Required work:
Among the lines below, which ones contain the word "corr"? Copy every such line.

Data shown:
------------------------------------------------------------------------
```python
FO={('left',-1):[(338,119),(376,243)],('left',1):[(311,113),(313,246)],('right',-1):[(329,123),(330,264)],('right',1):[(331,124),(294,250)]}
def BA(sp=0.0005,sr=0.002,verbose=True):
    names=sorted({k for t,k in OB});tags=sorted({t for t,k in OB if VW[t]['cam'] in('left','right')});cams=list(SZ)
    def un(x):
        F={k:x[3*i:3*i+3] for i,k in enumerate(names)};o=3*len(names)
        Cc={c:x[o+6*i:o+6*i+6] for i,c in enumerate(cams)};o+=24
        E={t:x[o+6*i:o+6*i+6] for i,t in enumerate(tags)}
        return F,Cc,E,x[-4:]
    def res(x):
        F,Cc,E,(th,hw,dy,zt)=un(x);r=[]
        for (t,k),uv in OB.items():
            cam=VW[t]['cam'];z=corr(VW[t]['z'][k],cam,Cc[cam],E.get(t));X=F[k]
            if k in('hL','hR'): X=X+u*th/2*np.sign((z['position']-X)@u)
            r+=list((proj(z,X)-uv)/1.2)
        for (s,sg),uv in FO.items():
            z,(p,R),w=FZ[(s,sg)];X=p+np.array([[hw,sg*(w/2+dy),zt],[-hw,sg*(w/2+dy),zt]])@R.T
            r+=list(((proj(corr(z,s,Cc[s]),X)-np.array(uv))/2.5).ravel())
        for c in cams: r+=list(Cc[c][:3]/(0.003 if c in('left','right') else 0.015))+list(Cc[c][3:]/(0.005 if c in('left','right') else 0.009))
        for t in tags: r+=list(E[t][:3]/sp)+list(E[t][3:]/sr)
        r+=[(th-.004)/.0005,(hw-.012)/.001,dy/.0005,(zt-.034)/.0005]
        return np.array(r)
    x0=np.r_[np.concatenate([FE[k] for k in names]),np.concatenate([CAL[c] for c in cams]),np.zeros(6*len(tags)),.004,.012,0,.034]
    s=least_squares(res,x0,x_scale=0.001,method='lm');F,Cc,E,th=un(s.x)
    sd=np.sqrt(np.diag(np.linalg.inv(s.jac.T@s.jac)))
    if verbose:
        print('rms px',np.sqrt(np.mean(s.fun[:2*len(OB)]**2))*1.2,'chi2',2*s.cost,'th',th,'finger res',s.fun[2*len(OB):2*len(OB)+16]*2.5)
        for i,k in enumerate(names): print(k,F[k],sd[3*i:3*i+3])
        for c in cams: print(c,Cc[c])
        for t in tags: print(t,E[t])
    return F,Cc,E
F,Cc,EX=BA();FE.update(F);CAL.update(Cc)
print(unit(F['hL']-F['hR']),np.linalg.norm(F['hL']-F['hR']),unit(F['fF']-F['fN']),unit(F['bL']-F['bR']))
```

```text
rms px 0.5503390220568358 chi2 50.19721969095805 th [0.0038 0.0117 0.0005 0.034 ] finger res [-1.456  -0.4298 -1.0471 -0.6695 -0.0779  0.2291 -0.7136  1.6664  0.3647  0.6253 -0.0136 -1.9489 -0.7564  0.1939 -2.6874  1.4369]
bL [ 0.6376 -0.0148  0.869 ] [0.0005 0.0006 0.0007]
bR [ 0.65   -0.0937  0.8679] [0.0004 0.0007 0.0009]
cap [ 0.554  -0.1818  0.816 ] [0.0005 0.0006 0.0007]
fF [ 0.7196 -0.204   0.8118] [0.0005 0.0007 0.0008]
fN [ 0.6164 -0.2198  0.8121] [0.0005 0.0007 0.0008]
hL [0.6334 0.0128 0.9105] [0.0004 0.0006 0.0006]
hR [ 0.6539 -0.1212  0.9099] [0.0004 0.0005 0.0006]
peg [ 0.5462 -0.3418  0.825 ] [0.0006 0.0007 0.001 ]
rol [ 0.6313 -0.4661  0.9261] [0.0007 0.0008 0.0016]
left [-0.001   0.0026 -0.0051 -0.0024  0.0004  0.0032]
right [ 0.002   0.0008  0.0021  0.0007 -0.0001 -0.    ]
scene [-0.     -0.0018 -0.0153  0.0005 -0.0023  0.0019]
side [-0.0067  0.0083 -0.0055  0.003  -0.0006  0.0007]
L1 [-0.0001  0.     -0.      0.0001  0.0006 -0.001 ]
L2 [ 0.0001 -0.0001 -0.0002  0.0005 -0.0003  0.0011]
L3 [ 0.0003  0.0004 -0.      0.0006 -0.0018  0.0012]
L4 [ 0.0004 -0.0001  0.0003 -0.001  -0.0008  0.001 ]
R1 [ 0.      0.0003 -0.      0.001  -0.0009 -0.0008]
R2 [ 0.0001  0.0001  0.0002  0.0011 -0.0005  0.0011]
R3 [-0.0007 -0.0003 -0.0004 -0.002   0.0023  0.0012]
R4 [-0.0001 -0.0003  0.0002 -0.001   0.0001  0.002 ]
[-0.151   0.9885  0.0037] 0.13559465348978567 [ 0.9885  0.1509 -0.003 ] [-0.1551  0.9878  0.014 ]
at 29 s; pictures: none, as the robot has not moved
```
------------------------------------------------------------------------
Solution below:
            cam=VW[t]['cam'];z=corr(VW[t]['z'][k],cam,Cc[cam],E.get(t));X=F[k]
            r+=list(((proj(corr(z,s,Cc[s]),X)-np.array(uv))/2.5).ravel())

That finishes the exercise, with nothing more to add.